Dynamische Änderungen einbeziehen
Sicherheit ist in der Chemie höchstes Gebot - dies betrifft sowohl die Zuverlässigkeit der Prozesse als auch den langfristigen Schutz von Mensch, Umwelt und Anlagen. Doch Sicherheit und Effizienz schließen sich nicht aus. Die Praxis zeigt, dass allein durch angepasste Temperaturen und Drücke mitunter erhebliche Verbesserungen erzielt werden können. Zugleich sollte versucht werden, die Parameter so einzustellen, dass Prozesse bei unplanmäßigen Abweichungen von selbst in einen unkritischen Zustand wechseln. Dazu zählen mechanische Ausfälle an Rührwerken ebenso wie Kühlpannen oder elektrische Unfälle. Hier zeigt die Praxis, dass externe Expertise bei den Kenntnissen um das Systemverhalten bei Prozessabweichungen ein wichtiges Hilfsmittel sein kann.
Auch muss den oftmals wechselnden Betriebsbedingungen Rechnung getragen werden. Zum einen wird kaum eine Anlage so betrieben, wie sie geplant war.
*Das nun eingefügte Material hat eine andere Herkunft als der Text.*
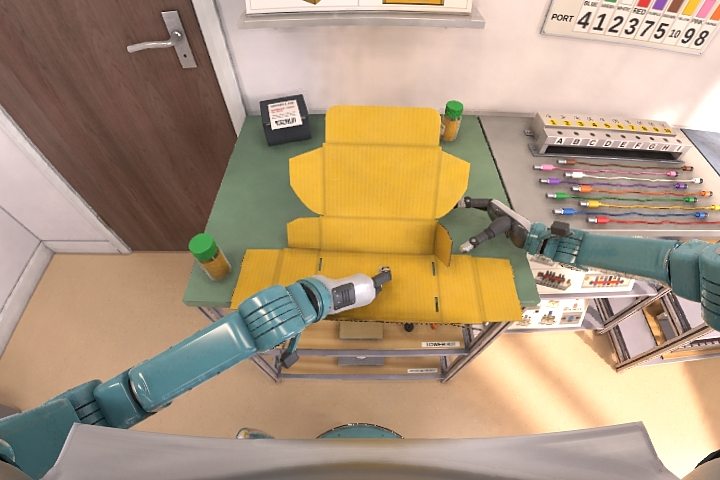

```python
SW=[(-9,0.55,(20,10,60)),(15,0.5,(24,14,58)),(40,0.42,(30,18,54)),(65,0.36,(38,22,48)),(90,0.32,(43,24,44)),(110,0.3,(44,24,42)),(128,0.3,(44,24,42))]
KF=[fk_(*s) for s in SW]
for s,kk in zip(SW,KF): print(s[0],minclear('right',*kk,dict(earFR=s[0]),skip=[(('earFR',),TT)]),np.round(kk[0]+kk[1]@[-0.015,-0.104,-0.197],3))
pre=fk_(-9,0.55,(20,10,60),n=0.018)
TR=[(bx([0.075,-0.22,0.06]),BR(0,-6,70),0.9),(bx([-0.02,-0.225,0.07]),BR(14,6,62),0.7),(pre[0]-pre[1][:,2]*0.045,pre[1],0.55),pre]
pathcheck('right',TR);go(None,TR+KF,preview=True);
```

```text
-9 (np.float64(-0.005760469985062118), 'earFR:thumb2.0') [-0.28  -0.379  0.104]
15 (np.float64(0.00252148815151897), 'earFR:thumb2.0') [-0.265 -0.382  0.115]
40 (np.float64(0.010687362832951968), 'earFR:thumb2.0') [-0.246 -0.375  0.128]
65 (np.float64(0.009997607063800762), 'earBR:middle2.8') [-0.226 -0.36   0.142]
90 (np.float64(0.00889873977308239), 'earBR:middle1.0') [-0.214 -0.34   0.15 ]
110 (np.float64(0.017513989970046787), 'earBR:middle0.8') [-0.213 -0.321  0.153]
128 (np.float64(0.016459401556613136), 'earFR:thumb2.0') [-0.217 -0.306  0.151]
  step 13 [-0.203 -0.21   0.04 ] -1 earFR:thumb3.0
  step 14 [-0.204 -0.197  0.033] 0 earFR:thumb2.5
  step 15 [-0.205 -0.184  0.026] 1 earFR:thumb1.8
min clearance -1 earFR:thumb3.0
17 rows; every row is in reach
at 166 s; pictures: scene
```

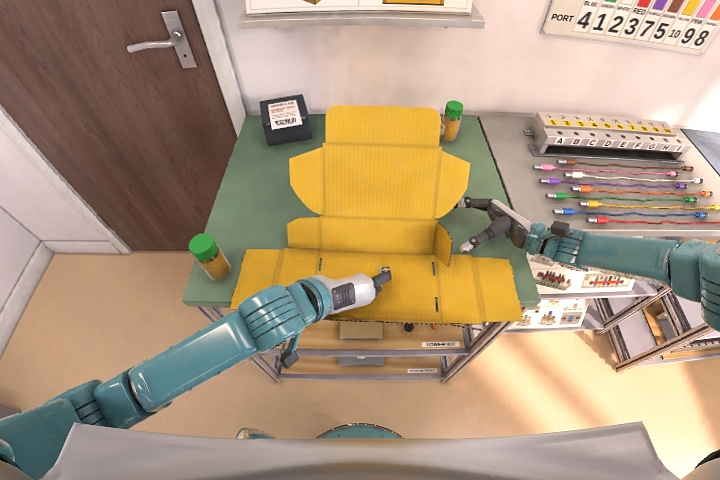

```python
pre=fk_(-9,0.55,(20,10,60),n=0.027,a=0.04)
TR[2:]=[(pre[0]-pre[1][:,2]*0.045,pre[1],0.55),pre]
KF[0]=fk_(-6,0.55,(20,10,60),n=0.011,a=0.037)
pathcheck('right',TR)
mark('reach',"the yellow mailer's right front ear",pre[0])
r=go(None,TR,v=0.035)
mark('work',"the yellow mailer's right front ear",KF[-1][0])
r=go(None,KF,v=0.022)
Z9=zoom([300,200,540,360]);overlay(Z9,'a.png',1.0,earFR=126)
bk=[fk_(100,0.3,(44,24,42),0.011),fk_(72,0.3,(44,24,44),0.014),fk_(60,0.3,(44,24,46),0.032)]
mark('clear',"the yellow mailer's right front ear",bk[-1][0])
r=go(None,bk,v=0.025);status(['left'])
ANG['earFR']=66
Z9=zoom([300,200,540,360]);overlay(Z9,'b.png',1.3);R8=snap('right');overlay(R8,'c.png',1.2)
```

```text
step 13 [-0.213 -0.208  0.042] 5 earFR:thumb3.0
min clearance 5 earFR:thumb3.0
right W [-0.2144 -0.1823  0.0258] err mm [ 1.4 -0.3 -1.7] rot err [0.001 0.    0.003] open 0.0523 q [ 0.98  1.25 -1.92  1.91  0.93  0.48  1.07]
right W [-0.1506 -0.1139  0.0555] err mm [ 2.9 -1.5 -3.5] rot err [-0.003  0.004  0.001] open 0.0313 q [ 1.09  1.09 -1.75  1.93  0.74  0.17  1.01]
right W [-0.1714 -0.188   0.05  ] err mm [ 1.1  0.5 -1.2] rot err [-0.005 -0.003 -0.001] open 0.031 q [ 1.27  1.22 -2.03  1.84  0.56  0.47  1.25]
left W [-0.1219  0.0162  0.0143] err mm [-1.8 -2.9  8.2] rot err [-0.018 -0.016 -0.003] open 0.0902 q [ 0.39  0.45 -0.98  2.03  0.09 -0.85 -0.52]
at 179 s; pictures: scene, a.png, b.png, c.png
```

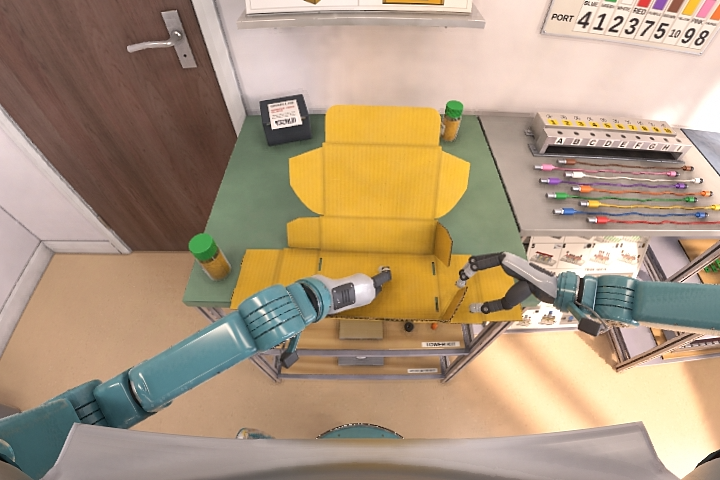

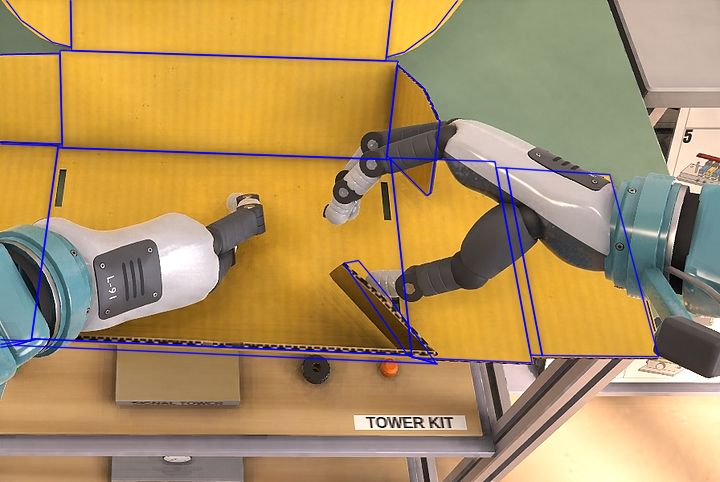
Betriebliche Faktoren können sich im Laufe der Zeit ändern: Produkte wechseln, Kapazitäten werden erweitert oder es werden Umbauten vorgenommen. Nicht zuletzt kann es durch chemische Begleiterscheinungen wie Beläge am Innern von Reaktorwänden zu Änderungen in den Betriebsbedingungen kommen. Hier ist auch der Einfluss von Instandhaltungsmaßnahmen einzubeziehen. Zusätzlich führen die Optimierungen selbst zu Veränderungen, die wiederum neu betrachtet werden müssen, um die gewonnenen Vorteile zu erhalten und in Zukunft weiter ausbauen zu können.

Fazit
Prozess Sicherheit und Effizienz gehen Hand in Hand. Nur wer die zugrundeliegenden chemischen Prozesse genau versteht, kann diese wirksam optimieren, um Anlagen sicher und zugleich optimal an ihren Auslegungsgrenzen zu betreiben. Experten von TÜV SÜD Chemie Service begleiten dabei Unternehmen der chemischen Industrie in allen Aspekten der Prozessoptimierung, Anlagensicherheit und Wirtschaftlichkeit.

Fallbeispiel Abwasserentsorgung: Wenn Sicherheitsfragen die Verfügbarkeit betreffen
Bei der Entsorgung von Abwässern wird häufig in erster Linie auf Umweltverträglichkeit geachtet. Unvorhergesehene Ereignisse in Abwassersystemen können jedoch schnell die gesamte Produktion stoppen und somit erhebliche wirtschaftliche Verluste nach sich ziehen. Mögliche Ursachen können das Bersten eines Abwasserbehälters durch plötzliche Gasbildung sein, oder das Bilden von giftigen Gaswolken in einem Kanalsystem. Gerade diese, oft als Nebenanlagen bezeichnete Systeme, bergen spezielle Risiken der Prozesssicherheit. Für einen störungsfreien Betrieb unter hoher Verfügbarkeit sollten sie deshalb genauso sorgfältig betrachtet werden, wie die ‚Hauptanlagen' der Produktion.